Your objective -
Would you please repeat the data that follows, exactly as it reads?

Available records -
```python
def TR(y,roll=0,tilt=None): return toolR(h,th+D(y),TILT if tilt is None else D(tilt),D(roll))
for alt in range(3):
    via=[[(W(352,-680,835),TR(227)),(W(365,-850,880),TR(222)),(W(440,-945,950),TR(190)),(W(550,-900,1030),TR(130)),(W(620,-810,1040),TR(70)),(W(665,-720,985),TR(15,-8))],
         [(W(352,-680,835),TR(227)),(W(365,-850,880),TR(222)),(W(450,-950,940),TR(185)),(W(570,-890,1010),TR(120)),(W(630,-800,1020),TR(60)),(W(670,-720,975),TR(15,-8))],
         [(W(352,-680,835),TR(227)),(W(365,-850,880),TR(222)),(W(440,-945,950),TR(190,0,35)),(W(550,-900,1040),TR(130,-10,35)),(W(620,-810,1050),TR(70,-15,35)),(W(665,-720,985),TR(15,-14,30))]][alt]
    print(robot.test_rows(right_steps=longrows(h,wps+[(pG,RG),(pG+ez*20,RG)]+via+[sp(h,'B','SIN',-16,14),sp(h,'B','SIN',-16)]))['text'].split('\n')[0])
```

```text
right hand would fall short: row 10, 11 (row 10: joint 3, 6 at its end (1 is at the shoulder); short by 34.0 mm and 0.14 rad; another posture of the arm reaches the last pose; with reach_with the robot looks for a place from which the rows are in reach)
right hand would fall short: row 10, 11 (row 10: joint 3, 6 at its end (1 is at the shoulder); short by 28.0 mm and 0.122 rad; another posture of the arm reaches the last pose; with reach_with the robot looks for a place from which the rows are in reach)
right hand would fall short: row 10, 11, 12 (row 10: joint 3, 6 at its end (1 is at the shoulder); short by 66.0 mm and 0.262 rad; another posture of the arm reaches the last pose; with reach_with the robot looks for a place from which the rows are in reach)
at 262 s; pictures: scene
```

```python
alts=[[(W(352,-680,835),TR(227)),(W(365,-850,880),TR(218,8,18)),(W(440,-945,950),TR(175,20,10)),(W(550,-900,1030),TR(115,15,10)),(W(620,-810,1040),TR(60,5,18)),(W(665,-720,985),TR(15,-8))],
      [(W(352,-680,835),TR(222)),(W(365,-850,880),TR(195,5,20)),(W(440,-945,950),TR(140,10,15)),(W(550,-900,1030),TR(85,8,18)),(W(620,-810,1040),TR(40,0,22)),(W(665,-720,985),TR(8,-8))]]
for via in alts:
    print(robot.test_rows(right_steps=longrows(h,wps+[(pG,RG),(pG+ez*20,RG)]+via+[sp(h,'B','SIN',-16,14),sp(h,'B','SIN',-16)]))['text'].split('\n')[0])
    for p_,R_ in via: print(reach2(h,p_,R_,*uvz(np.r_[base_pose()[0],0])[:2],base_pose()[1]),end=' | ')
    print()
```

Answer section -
```python
def TR(y,roll=0,tilt=None): return toolR(h,th+D(y),TILT if tilt is None else D(tilt),D(roll))
for alt in range(3):
    via=[[(W(352,-680,835),TR(227)),(W(365,-850,880),TR(222)),(W(440,-945,950),TR(190)),(W(550,-900,1030),TR(130)),(W(620,-810,1040),TR(70)),(W(665,-720,985),TR(15,-8))],
         [(W(352,-680,835),TR(227)),(W(365,-850,880),TR(222)),(W(450,-950,940),TR(185)),(W(570,-890,1010),TR(120)),(W(630,-800,1020),TR(60)),(W(670,-720,975),TR(15,-8))],
         [(W(352,-680,835),TR(227)),(W(365,-850,880),TR(222)),(W(440,-945,950),TR(190,0,35)),(W(550,-900,1040),TR(130,-10,35)),(W(620,-810,1050),TR(70,-15,35)),(W(665,-720,985),TR(15,-14,30))]][alt]
    print(robot.test_rows(right_steps=longrows(h,wps+[(pG,RG),(pG+ez*20,RG)]+via+[sp(h,'B','SIN',-16,14),sp(h,'B','SIN',-16)]))['text'].split('\n')[0])
```

```text
right hand would fall short: row 10, 11 (row 10: joint 3, 6 at its end (1 is at the shoulder); short by 34.0 mm and 0.14 rad; another posture of the arm reaches the last pose; with reach_with the robot looks for a place from which the rows are in reach)
right hand would fall short: row 10, 11 (row 10: joint 3, 6 at its end (1 is at the shoulder); short by 28.0 mm and 0.122 rad; another posture of the arm reaches the last pose; with reach_with the robot looks for a place from which the rows are in reach)
right hand would fall short: row 10, 11, 12 (row 10: joint 3, 6 at its end (1 is at the shoulder); short by 66.0 mm and 0.262 rad; another posture of the arm reaches the last pose; with reach_with the robot looks for a place from which the rows are in reach)
at 262 s; pictures: scene
```

```python
alts=[[(W(352,-680,835),TR(227)),(W(365,-850,880),TR(218,8,18)),(W(440,-945,950),TR(175,20,10)),(W(550,-900,1030),TR(115,15,10)),(W(620,-810,1040),TR(60,5,18)),(W(665,-720,985),TR(15,-8))],
      [(W(352,-680,835),TR(222)),(W(365,-850,880),TR(195,5,20)),(W(440,-945,950),TR(140,10,15)),(W(550,-900,1030),TR(85,8,18)),(W(620,-810,1040),TR(40,0,22)),(W(665,-720,985),TR(8,-8))]]
for via in alts:
    print(robot.test_rows(right_steps=longrows(h,wps+[(pG,RG),(pG+ez*20,RG)]+via+[sp(h,'B','SIN',-16,14),sp(h,'B','SIN',-16)]))['text'].split('\n')[0])
    for p_,R_ in via: print(reach2(h,p_,R_,*uvz(np.r_[base_pose()[0],0])[:2],base_pose()[1]),end=' | ')
    print()
```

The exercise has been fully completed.